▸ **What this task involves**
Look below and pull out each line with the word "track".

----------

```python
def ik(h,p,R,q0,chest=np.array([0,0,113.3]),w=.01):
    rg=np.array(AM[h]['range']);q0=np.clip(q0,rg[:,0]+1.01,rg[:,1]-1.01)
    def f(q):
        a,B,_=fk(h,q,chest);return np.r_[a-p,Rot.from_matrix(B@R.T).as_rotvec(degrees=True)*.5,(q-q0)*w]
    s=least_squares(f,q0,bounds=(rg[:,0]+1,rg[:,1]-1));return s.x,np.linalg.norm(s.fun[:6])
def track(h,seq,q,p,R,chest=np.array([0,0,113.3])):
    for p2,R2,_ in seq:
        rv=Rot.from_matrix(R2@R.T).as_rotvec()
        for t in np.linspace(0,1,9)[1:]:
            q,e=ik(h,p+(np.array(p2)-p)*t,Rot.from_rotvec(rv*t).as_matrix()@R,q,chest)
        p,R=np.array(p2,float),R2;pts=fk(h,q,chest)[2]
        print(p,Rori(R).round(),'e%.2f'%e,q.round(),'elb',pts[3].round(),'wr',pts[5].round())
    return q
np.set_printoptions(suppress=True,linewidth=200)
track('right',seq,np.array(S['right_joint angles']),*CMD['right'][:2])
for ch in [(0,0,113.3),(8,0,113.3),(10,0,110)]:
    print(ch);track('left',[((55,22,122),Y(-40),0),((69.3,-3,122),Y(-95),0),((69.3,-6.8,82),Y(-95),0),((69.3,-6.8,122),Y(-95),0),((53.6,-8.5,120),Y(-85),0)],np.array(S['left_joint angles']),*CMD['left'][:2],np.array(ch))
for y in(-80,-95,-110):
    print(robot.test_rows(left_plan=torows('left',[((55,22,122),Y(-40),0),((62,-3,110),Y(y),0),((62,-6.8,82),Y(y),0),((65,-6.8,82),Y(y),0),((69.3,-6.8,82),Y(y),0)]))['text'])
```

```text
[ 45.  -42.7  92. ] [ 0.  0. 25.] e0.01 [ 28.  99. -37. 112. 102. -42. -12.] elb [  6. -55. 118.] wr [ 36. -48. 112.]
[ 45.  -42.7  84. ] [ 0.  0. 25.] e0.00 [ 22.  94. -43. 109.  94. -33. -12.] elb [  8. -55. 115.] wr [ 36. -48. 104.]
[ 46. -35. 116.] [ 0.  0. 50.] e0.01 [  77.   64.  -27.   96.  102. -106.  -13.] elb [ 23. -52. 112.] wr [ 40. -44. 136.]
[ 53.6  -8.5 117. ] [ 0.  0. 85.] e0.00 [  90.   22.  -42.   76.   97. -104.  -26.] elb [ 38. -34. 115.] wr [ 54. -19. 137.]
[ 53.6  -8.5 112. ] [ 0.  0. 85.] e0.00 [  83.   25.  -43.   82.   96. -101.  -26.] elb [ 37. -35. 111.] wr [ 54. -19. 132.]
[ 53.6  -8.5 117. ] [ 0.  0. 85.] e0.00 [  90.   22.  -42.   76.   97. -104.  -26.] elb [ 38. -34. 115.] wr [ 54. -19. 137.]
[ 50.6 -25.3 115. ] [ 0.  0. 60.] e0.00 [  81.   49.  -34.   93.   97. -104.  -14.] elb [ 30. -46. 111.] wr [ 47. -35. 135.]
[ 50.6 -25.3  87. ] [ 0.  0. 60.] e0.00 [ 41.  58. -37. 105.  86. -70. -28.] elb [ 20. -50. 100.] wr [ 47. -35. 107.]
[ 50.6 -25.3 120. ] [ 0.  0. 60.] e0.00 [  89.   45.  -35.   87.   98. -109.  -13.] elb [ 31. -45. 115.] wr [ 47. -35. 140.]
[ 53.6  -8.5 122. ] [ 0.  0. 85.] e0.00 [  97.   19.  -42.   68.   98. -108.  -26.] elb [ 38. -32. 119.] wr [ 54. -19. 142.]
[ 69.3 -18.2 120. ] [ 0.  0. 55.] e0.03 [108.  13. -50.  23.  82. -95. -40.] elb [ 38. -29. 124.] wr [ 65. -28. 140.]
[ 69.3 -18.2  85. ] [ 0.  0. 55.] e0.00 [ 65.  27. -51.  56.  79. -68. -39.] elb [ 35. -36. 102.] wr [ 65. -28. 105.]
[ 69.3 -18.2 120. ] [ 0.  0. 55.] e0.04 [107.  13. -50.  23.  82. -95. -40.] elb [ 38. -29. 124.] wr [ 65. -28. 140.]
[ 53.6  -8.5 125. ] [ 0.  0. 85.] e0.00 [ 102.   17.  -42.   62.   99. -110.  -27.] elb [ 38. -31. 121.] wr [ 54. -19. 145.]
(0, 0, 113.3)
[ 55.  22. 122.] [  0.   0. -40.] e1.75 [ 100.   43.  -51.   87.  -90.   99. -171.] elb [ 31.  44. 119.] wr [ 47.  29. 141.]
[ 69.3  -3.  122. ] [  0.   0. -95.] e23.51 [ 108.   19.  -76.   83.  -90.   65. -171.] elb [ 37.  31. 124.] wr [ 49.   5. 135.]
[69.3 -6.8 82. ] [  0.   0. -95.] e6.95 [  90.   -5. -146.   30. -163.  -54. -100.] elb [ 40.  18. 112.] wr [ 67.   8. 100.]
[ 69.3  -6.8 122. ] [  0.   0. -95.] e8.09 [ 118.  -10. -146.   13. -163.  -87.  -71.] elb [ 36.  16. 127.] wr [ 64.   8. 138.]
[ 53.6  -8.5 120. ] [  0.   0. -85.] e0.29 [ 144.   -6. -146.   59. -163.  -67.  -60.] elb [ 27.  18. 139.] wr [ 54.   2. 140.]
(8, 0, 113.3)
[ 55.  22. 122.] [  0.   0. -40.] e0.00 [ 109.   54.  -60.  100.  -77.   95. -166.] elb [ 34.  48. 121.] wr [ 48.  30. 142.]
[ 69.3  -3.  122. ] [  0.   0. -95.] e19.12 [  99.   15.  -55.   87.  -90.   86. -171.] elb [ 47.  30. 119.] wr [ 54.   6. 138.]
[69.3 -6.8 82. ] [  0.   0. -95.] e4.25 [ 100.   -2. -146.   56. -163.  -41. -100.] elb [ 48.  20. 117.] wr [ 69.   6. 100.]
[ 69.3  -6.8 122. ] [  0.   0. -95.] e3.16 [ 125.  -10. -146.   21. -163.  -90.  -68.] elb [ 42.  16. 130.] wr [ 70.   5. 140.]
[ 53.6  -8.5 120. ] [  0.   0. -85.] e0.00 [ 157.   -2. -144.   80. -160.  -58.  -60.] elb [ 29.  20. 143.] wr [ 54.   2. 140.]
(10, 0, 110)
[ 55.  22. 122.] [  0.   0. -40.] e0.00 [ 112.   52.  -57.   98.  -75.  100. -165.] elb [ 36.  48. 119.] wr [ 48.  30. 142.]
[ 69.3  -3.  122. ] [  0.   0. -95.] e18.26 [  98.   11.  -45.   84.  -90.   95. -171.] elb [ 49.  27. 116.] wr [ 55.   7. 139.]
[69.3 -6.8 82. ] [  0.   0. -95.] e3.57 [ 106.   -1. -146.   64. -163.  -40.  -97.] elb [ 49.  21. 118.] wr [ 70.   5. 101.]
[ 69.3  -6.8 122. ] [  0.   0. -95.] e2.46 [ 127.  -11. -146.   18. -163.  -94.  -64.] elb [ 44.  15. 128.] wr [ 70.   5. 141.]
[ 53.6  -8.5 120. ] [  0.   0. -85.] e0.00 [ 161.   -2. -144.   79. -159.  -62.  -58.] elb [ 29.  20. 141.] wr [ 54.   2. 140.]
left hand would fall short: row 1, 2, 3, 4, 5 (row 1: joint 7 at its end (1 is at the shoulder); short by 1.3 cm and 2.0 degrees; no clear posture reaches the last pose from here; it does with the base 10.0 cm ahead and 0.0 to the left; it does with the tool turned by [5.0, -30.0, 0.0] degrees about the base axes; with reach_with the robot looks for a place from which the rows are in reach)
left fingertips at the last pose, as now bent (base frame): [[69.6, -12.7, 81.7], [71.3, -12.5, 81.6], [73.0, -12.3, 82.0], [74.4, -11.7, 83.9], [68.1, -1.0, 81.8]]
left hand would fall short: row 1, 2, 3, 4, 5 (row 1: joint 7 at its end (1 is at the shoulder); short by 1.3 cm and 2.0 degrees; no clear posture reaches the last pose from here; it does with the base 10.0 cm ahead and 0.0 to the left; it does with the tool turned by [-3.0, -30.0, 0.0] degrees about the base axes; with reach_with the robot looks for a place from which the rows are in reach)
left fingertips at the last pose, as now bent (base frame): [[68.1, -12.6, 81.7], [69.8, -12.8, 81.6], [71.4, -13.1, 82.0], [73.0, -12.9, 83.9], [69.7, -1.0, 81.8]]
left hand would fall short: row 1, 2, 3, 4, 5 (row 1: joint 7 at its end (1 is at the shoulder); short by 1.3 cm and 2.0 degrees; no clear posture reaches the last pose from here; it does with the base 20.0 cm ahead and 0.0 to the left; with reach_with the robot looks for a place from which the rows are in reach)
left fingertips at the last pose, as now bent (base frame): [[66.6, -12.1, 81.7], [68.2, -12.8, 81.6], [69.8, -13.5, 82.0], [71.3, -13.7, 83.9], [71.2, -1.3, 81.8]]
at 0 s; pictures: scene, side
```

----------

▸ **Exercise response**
def track(h,seq,q,p,R,chest=np.array([0,0,113.3])):
track('right',seq,np.array(S['right_joint angles']),*CMD['right'][:2])
    print(ch);track('left',[((55,22,122),Y(-40),0),((69.3,-3,122),Y(-95),0),((69.3,-6.8,82),Y(-95),0),((69.3,-6.8,122),Y(-95),0),((53.6,-8.5,120),Y(-85),0)],np.array(S['left_joint angles']),*CMD['left'][:2],np.array(ch))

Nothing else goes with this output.